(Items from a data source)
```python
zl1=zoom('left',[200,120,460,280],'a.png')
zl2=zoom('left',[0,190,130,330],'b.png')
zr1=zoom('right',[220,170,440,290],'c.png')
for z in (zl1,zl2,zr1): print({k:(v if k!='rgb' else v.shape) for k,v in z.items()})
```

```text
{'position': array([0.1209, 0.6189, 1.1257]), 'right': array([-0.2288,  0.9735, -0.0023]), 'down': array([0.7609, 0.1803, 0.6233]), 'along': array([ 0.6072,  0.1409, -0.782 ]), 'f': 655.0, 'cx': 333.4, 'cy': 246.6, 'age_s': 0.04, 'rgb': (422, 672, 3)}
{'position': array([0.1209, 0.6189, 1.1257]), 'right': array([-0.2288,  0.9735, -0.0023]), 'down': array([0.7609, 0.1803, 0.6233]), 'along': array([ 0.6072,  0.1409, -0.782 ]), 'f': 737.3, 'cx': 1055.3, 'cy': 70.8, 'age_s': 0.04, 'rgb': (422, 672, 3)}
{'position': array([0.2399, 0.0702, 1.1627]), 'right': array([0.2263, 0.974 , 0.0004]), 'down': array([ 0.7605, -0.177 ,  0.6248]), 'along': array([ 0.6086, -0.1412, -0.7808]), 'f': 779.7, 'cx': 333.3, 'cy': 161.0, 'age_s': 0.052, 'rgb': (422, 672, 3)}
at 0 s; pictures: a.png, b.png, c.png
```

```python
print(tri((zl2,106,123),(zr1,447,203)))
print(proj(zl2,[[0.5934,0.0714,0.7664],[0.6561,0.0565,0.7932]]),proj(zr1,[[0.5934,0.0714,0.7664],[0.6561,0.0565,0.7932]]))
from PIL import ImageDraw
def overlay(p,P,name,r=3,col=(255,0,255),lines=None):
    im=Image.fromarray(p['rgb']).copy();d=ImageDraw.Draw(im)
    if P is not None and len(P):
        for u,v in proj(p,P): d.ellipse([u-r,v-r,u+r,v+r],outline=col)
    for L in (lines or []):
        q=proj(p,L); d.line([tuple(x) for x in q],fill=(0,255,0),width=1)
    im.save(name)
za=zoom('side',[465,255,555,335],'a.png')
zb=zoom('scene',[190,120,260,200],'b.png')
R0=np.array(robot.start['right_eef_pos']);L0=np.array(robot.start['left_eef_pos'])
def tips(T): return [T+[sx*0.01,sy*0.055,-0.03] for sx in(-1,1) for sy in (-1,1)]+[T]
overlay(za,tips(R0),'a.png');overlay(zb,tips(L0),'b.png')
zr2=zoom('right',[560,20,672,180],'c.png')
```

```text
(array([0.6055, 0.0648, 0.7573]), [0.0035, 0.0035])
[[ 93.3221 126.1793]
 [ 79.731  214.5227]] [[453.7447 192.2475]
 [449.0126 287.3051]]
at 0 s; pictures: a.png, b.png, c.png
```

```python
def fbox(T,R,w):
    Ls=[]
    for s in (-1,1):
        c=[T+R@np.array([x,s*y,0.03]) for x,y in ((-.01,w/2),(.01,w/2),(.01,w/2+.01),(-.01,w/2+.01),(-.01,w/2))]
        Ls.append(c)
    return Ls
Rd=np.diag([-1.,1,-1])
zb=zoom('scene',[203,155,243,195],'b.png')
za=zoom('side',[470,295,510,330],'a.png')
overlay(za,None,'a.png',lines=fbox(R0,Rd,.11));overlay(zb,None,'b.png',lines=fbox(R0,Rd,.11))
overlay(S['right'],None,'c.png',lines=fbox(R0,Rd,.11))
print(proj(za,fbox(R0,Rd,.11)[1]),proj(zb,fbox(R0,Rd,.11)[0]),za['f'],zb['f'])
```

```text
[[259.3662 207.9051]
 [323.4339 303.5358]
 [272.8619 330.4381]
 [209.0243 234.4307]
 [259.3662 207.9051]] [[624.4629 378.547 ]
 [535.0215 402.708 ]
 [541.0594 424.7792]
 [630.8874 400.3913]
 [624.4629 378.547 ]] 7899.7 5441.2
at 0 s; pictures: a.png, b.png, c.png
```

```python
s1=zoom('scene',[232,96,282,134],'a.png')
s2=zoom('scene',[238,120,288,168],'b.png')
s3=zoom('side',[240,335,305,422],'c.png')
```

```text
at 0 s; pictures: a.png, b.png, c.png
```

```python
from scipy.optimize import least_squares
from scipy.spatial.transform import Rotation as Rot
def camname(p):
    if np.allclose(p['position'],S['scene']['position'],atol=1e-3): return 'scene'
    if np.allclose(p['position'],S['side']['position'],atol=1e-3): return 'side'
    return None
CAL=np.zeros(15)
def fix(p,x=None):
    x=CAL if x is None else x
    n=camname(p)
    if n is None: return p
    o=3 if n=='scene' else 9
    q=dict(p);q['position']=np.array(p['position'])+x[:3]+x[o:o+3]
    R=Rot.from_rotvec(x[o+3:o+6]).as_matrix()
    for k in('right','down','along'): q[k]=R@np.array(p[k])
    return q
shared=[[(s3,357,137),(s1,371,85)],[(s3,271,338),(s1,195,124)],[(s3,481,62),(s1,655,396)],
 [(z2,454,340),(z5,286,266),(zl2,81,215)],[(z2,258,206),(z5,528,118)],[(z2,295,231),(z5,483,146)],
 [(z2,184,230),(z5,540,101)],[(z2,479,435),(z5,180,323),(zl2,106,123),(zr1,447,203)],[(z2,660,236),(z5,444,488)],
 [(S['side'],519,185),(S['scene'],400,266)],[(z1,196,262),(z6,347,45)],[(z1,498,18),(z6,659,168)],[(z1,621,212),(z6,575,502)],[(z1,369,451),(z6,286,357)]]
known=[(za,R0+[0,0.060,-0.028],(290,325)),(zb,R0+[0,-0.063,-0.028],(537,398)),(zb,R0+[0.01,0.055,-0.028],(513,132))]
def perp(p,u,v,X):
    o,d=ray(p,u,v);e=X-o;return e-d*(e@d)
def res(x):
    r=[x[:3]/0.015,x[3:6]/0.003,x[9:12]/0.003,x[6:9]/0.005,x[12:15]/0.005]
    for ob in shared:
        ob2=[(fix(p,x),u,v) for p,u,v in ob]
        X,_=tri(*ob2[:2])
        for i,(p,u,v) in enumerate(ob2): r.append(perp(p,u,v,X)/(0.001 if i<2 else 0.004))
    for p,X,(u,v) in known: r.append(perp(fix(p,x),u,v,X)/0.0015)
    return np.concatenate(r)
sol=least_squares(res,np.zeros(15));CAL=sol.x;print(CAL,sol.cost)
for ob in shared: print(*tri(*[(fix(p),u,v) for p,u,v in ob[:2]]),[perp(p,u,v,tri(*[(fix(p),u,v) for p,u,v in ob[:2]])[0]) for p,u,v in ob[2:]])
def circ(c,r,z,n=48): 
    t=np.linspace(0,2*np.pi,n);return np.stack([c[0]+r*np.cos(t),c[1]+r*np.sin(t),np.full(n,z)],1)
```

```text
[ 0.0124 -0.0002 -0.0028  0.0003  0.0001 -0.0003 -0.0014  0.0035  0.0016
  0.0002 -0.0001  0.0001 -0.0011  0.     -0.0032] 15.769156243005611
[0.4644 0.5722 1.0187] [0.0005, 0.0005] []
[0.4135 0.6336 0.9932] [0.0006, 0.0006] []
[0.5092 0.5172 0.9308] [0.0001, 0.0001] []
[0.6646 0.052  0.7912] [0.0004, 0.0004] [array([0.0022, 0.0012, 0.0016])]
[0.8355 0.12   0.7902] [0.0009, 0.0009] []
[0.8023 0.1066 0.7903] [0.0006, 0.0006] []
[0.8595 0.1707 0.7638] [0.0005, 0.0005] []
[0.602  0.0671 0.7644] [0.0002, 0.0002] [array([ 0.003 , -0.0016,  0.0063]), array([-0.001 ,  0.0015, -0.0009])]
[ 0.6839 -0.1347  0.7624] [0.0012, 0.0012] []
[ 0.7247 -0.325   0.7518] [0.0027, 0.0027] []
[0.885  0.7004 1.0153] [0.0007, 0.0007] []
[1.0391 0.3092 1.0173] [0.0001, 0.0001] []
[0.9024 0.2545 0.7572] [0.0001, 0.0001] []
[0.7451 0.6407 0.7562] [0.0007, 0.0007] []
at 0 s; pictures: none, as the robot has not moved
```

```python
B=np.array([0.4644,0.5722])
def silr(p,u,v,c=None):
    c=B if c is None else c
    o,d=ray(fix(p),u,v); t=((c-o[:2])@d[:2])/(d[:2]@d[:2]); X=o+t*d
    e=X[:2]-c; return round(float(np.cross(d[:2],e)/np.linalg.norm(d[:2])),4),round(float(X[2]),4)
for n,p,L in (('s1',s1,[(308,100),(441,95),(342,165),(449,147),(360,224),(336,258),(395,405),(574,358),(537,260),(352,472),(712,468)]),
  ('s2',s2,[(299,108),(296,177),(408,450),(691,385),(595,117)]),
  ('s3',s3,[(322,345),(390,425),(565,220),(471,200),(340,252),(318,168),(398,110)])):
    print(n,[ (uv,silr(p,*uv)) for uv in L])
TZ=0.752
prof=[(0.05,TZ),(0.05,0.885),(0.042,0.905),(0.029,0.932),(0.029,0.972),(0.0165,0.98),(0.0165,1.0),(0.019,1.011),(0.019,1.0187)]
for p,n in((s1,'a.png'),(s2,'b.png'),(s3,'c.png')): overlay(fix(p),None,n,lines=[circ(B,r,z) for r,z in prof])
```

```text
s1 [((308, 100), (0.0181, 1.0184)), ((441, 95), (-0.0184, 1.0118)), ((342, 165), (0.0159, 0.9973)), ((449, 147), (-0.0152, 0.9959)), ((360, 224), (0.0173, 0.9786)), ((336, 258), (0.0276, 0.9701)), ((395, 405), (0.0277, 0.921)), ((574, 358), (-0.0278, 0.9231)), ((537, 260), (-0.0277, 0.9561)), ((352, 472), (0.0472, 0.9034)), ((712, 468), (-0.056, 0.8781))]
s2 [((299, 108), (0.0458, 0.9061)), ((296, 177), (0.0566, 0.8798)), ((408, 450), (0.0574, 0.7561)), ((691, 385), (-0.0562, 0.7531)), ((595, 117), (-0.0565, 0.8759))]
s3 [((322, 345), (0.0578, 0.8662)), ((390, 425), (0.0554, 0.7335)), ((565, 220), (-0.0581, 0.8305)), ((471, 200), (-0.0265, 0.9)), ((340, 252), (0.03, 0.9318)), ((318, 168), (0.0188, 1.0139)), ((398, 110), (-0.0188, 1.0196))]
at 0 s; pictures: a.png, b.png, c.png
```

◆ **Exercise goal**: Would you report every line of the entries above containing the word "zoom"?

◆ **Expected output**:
zl1=zoom('left',[200,120,460,280],'a.png')
zl2=zoom('left',[0,190,130,330],'b.png')
zr1=zoom('right',[220,170,440,290],'c.png')
za=zoom('side',[465,255,555,335],'a.png')
zb=zoom('scene',[190,120,260,200],'b.png')
zr2=zoom('right',[560,20,672,180],'c.png')
zb=zoom('scene',[203,155,243,195],'b.png')
za=zoom('side',[470,295,510,330],'a.png')
s1=zoom('scene',[232,96,282,134],'a.png')
s2=zoom('scene',[238,120,288,168],'b.png')
s3=zoom('side',[240,335,305,422],'c.png')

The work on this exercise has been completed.